Argentine Government Struggling To Reduce Poverty And Debt
With Argentina suffocated by debt, the government has turned to food stamps, price controls and popular markets to alleviate the suffering of its 10 million poor, but there are no guarantees these measures will stem the ravages of recession.
Maria Benitez is a mother of six whose husband finds short-term off-the-books work where he can. She struggles to put food on the table for her family.
For this housewife from the Benavides suburb of Buenos Aires, even buying the bare necessities is beyond her reach.
"You need a lot of money" just to shop in a supermarket, she said.
That's why she traveled to the nearby city of Tigre and queued for hours under the baking summer sun with a four-month-old baby in her arms to get a government card that will allow her to buy food.

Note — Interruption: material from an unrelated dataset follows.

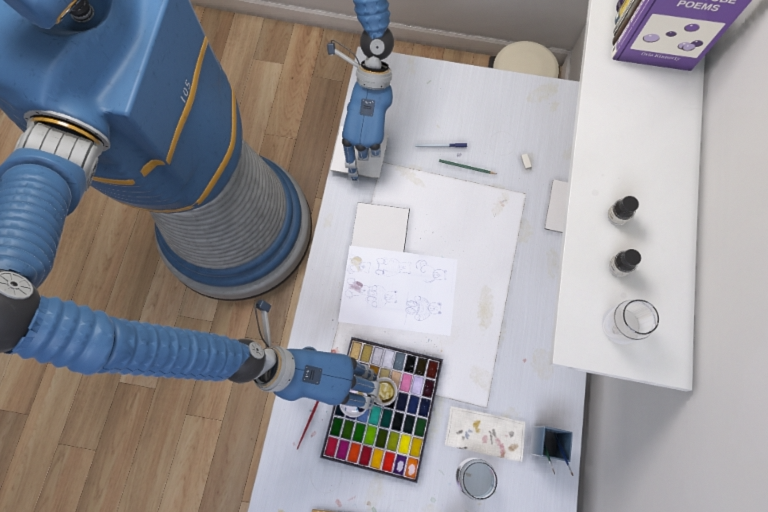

When assuming the presidency two months ago, center-left Peronist Alberto Fernandez said "those with the least" would be his top priority.
Argentina has been in recession since the second half of 2018 with poverty reaching 35 percent of the population in the first quarter of 2019 and inflation now over 50 percent.
Fernandez reacted by freezing the price of fuel and certain public services, and controlling the price of various products while launching an application that allows users to locate the shops selling cheaper goods.
The government has also begun distributing 1.4 million electronic food cards worth up to 6,000 pesos ($90) a month to spend on food, which should benefit more than two million people, including pregnant women, families without formal employment and with children under six years of age.
It's an "emergency measure," Social Development Minister Daniel Arroyo told AFP. It will cost the government seven billion pesos a month and "will last all this year and certainly a lot longer."
According to Fernandez, sales of milk declined 30 percent during the 2015-19 government of his market-friendly liberal predecessor Mauricio Macri.
Beef consumption -- a staple for Argentines -- dropped 9.5 percent in 2019, according to official statistics.
For Fernando de la Fuente, a 28-year-old part-time laborer with a young son, the food card has come "just in time."
"That's what we need the most ... milk, beef, chicken. The essentials," he said after picking up his card in Lomas de Zamora, close to Buenos Aires.
"The government faces a huge challenge: improve economic activity without spending ... it's at a crossroads," said Matias Rajnerman, chief economist at the Ecolatina consultancy.
Rajnerman said the effectiveness of the emergency measures will depend on Argentina's ability to renegotiate its external debt, which stands at over 90 percent of GDP, because the government needs "a larger margin to spend" and earn "greater credibility" in the markets in order to reduce inflation.
The government is hoping to renegotiate $195 billion out of a total debt of $311 billion -- according to the latest official figures -- including a deeply unpopular $44 billion bailout loan from the International Monetary Fund (IMF) in 2018.
According to the IMF, the government's measures "are heading in the direction of restoring macroeconomic stability and protecting the poor."
While the food cards and price freezes are aimed at easing the pain for consumers, popular markets are designed to boost small businesses.
The markets sell bread, vegetables, honey and jams with the idea of encouraging people to shop there rather than in supermarkets owned by big businesses with rich owners.
However, student Elizabeth Ortiz, a mother of two, says she goes "where you have the best prices."
"At this juncture, everything's delicately poised," said Rajnerman.
"It wouldn't be logical to hope for a significant reduction in poverty" over the coming months.